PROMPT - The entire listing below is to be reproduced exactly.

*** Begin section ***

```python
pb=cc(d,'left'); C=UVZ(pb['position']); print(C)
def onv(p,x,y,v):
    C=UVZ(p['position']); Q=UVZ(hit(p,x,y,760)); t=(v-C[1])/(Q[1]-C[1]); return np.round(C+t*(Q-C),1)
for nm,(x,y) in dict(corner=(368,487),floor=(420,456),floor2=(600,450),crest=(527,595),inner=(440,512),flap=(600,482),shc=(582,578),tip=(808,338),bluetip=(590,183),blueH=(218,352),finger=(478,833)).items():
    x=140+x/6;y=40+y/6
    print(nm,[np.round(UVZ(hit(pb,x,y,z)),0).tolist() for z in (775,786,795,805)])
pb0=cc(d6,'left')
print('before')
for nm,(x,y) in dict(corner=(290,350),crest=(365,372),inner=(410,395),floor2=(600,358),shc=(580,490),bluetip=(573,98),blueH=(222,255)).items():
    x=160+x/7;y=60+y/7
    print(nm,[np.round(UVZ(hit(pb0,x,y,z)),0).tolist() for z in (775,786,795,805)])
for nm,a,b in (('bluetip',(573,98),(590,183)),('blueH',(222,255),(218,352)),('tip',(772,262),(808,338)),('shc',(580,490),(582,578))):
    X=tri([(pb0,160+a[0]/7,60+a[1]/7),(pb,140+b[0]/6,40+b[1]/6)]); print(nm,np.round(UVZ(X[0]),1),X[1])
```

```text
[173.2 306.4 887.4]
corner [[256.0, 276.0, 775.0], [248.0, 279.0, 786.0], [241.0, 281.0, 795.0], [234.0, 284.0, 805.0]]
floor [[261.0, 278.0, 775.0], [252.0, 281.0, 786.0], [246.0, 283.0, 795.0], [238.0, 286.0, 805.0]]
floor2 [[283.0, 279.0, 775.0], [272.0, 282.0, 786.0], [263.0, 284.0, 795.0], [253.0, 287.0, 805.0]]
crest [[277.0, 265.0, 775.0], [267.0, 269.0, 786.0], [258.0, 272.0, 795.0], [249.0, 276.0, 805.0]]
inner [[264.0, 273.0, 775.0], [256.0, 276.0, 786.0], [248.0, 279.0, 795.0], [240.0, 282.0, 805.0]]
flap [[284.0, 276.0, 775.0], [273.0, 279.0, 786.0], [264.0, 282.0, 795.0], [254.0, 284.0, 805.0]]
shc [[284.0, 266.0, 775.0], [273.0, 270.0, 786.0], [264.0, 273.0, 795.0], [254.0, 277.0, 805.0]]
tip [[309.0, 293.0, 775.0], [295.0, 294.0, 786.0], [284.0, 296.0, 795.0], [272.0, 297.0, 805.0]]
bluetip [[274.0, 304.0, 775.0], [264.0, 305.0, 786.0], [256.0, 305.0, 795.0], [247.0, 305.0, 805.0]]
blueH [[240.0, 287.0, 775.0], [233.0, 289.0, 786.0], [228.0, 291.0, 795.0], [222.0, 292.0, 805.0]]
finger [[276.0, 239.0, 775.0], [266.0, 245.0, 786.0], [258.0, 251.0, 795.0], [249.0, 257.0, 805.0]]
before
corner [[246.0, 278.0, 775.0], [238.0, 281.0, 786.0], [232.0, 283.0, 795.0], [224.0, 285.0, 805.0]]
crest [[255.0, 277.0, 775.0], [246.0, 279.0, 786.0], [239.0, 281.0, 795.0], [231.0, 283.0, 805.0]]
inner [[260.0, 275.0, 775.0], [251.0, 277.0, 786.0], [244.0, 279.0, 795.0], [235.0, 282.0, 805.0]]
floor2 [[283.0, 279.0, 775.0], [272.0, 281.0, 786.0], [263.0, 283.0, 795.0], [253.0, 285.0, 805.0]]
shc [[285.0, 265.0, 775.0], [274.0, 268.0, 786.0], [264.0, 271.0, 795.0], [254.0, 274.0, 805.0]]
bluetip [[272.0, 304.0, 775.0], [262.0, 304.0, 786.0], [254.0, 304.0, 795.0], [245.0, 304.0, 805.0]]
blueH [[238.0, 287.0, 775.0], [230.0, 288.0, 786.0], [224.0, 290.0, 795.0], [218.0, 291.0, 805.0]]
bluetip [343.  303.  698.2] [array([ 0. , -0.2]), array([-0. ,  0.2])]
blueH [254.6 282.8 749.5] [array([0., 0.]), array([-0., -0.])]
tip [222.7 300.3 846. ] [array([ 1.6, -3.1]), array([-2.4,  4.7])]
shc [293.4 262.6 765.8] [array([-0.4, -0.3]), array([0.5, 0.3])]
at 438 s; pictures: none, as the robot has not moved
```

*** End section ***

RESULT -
```python
pb=cc(d,'left'); C=UVZ(pb['position']); print(C)
def onv(p,x,y,v):
    C=UVZ(p['position']); Q=UVZ(hit(p,x,y,760)); t=(v-C[1])/(Q[1]-C[1]); return np.round(C+t*(Q-C),1)
for nm,(x,y) in dict(corner=(368,487),floor=(420,456),floor2=(600,450),crest=(527,595),inner=(440,512),flap=(600,482),shc=(582,578),tip=(808,338),bluetip=(590,183),blueH=(218,352),finger=(478,833)).items():
    x=140+x/6;y=40+y/6
    print(nm,[np.round(UVZ(hit(pb,x,y,z)),0).tolist() for z in (775,786,795,805)])
pb0=cc(d6,'left')
print('before')
for nm,(x,y) in dict(corner=(290,350),crest=(365,372),inner=(410,395),floor2=(600,358),shc=(580,490),bluetip=(573,98),blueH=(222,255)).items():
    x=160+x/7;y=60+y/7
    print(nm,[np.round(UVZ(hit(pb0,x,y,z)),0).tolist() for z in (775,786,795,805)])
for nm,a,b in (('bluetip',(573,98),(590,183)),('blueH',(222,255),(218,352)),('tip',(772,262),(808,338)),('shc',(580,490),(582,578))):
    X=tri([(pb0,160+a[0]/7,60+a[1]/7),(pb,140+b[0]/6,40+b[1]/6)]); print(nm,np.round(UVZ(X[0]),1),X[1])
```

```text
[173.2 306.4 887.4]
corner [[256.0, 276.0, 775.0], [248.0, 279.0, 786.0], [241.0, 281.0, 795.0], [234.0, 284.0, 805.0]]
floor [[261.0, 278.0, 775.0], [252.0, 281.0, 786.0], [246.0, 283.0, 795.0], [238.0, 286.0, 805.0]]
floor2 [[283.0, 279.0, 775.0], [272.0, 282.0, 786.0], [263.0, 284.0, 795.0], [253.0, 287.0, 805.0]]
crest [[277.0, 265.0, 775.0], [267.0, 269.0, 786.0], [258.0, 272.0, 795.0], [249.0, 276.0, 805.0]]
inner [[264.0, 273.0, 775.0], [256.0, 276.0, 786.0], [248.0, 279.0, 795.0], [240.0, 282.0, 805.0]]
flap [[284.0, 276.0, 775.0], [273.0, 279.0, 786.0], [264.0, 282.0, 795.0], [254.0, 284.0, 805.0]]
shc [[284.0, 266.0, 775.0], [273.0, 270.0, 786.0], [264.0, 273.0, 795.0], [254.0, 277.0, 805.0]]
tip [[309.0, 293.0, 775.0], [295.0, 294.0, 786.0], [284.0, 296.0, 795.0], [272.0, 297.0, 805.0]]
bluetip [[274.0, 304.0, 775.0], [264.0, 305.0, 786.0], [256.0, 305.0, 795.0], [247.0, 305.0, 805.0]]
blueH [[240.0, 287.0, 775.0], [233.0, 289.0, 786.0], [228.0, 291.0, 795.0], [222.0, 292.0, 805.0]]
finger [[276.0, 239.0, 775.0], [266.0, 245.0, 786.0], [258.0, 251.0, 795.0], [249.0, 257.0, 805.0]]
before
corner [[246.0, 278.0, 775.0], [238.0, 281.0, 786.0], [232.0, 283.0, 795.0], [224.0, 285.0, 805.0]]
crest [[255.0, 277.0, 775.0], [246.0, 279.0, 786.0], [239.0, 281.0, 795.0], [231.0, 283.0, 805.0]]
inner [[260.0, 275.0, 775.0], [251.0, 277.0, 786.0], [244.0, 279.0, 795.0], [235.0, 282.0, 805.0]]
floor2 [[283.0, 279.0, 775.0], [272.0, 281.0, 786.0], [263.0, 283.0, 795.0], [253.0, 285.0, 805.0]]
shc [[285.0, 265.0, 775.0], [274.0, 268.0, 786.0], [264.0, 271.0, 795.0], [254.0, 274.0, 805.0]]
bluetip [[272.0, 304.0, 775.0], [262.0, 304.0, 786.0], [254.0, 304.0, 795.0], [245.0, 304.0, 805.0]]
blueH [[238.0, 287.0, 775.0], [230.0, 288.0, 786.0], [224.0, 290.0, 795.0], [218.0, 291.0, 805.0]]
bluetip [343.  303.  698.2] [array([ 0. , -0.2]), array([-0. ,  0.2])]
blueH [254.6 282.8 749.5] [array([0., 0.]), array([-0., -0.])]
tip [222.7 300.3 846. ] [array([ 1.6, -3.1]), array([-2.4,  4.7])]
shc [293.4 262.6 765.8] [array([-0.4, -0.3]), array([0.5, 0.3])]
at 438 s; pictures: none, as the robot has not moved
```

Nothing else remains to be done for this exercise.